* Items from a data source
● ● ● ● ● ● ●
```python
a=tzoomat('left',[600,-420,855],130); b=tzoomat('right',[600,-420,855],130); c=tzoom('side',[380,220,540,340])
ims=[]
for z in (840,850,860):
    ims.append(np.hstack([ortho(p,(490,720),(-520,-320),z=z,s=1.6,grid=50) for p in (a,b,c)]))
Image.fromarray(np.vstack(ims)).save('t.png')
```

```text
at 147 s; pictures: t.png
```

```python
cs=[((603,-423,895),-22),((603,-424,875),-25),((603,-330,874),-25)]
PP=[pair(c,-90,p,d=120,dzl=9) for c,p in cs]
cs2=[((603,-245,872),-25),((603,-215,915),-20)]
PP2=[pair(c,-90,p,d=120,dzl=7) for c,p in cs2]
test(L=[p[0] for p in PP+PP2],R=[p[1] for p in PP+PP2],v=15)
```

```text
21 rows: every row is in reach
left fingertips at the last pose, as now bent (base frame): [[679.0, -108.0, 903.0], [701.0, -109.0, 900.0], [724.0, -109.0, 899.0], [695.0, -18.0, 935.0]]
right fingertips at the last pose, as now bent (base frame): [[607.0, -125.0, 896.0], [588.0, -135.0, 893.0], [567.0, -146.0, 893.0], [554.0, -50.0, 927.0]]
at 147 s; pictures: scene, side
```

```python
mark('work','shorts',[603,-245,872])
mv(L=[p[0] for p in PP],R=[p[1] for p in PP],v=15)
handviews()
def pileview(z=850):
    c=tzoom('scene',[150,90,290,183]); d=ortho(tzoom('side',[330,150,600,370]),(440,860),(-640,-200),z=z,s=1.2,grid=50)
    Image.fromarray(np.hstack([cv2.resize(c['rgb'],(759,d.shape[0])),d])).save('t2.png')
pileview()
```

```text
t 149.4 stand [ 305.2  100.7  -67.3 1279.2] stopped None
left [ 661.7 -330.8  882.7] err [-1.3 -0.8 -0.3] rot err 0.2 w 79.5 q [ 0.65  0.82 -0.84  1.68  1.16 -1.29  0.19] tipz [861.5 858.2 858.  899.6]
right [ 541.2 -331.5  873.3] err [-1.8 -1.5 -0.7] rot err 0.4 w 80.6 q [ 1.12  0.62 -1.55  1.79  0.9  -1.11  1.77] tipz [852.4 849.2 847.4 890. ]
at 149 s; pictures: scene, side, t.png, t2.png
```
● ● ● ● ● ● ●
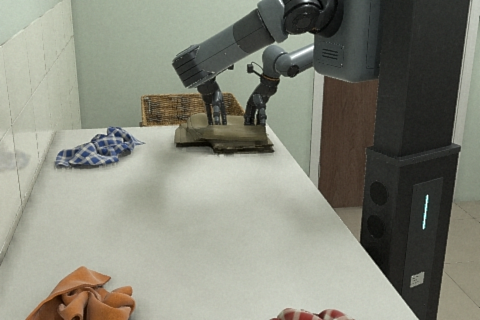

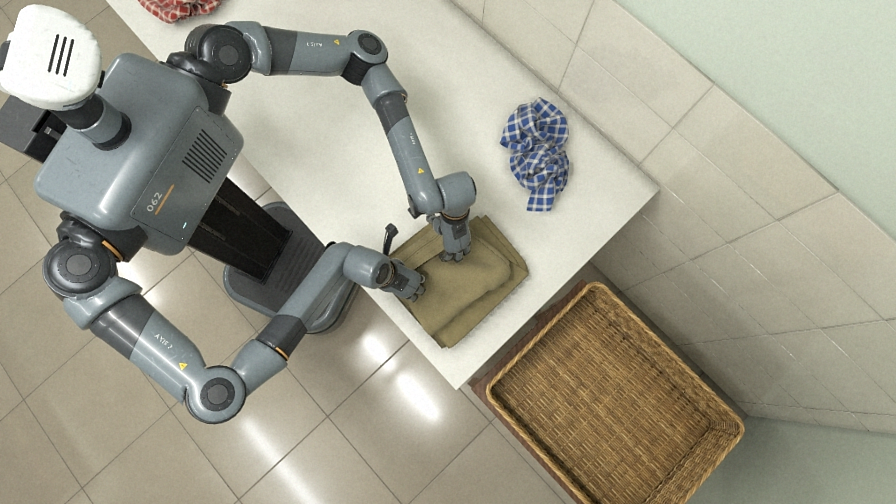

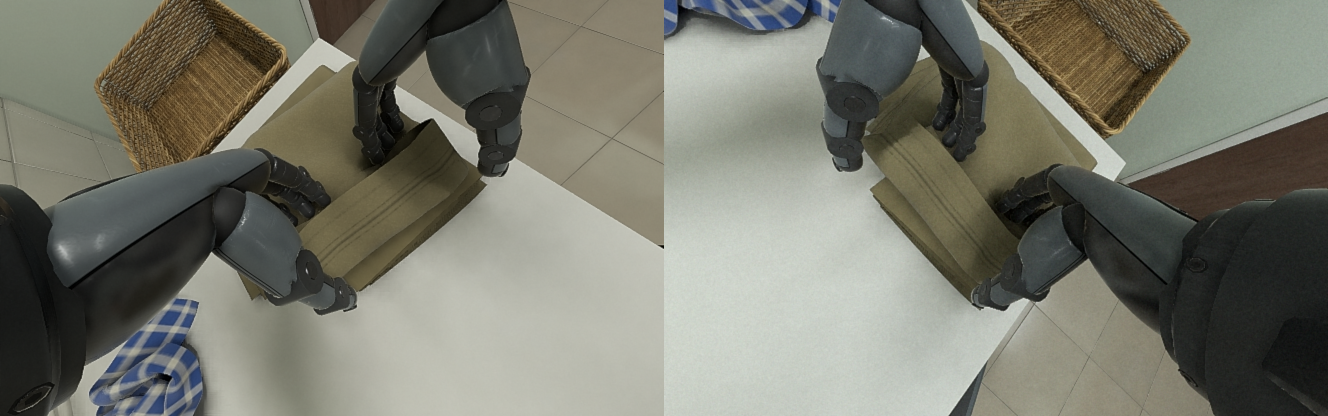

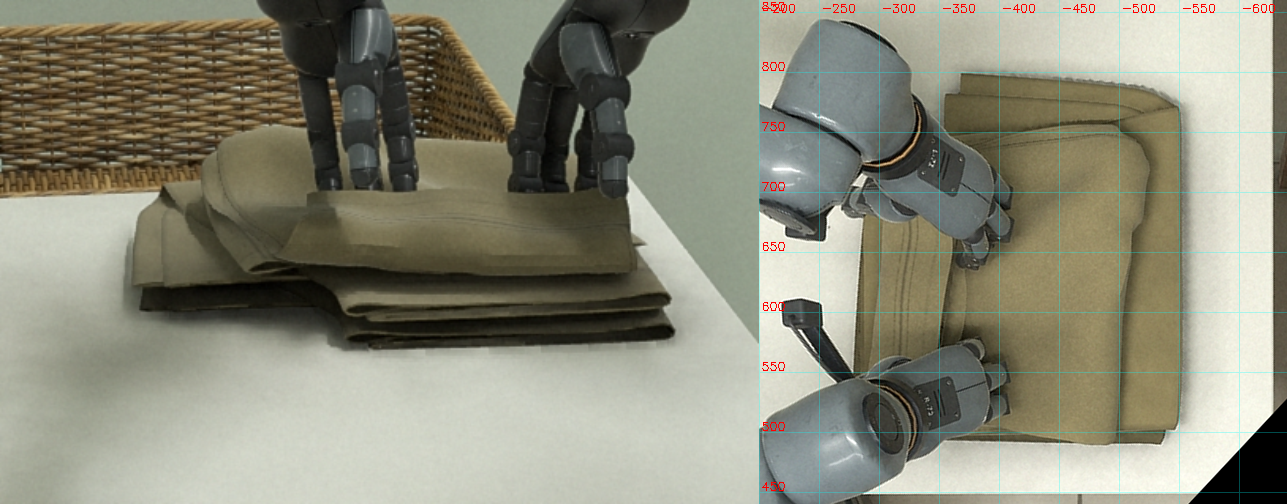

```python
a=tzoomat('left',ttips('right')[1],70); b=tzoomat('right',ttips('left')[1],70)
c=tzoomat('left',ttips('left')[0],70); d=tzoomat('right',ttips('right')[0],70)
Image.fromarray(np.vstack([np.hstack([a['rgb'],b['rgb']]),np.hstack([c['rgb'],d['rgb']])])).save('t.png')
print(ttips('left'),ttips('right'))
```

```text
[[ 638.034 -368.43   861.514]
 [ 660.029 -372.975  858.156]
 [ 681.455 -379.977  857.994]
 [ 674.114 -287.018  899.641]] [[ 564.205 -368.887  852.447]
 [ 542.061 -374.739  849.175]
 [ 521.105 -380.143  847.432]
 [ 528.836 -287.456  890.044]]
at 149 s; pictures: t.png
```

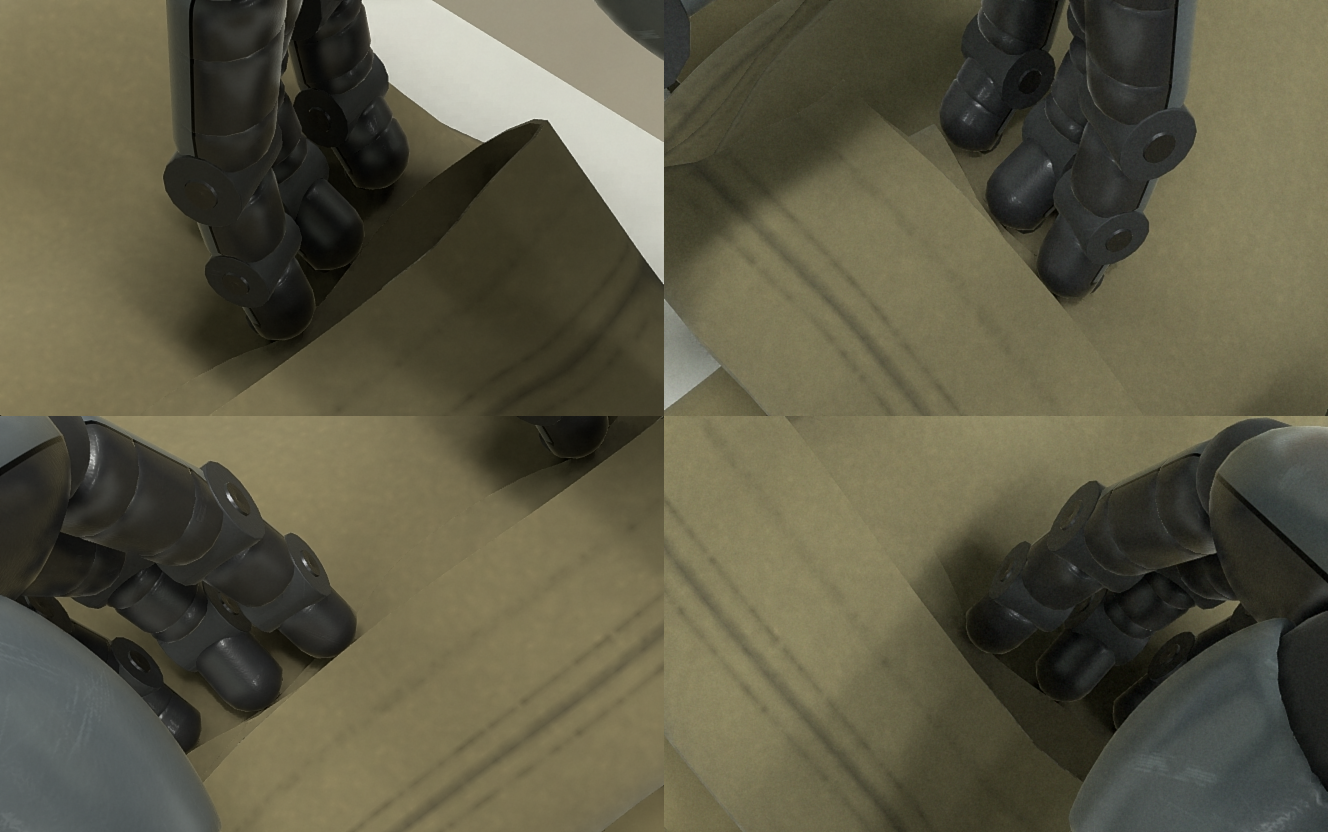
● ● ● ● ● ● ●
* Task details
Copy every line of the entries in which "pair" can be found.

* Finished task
PP=[pair(c,-90,p,d=120,dzl=9) for c,p in cs]
PP2=[pair(c,-90,p,d=120,dzl=7) for c,p in cs2]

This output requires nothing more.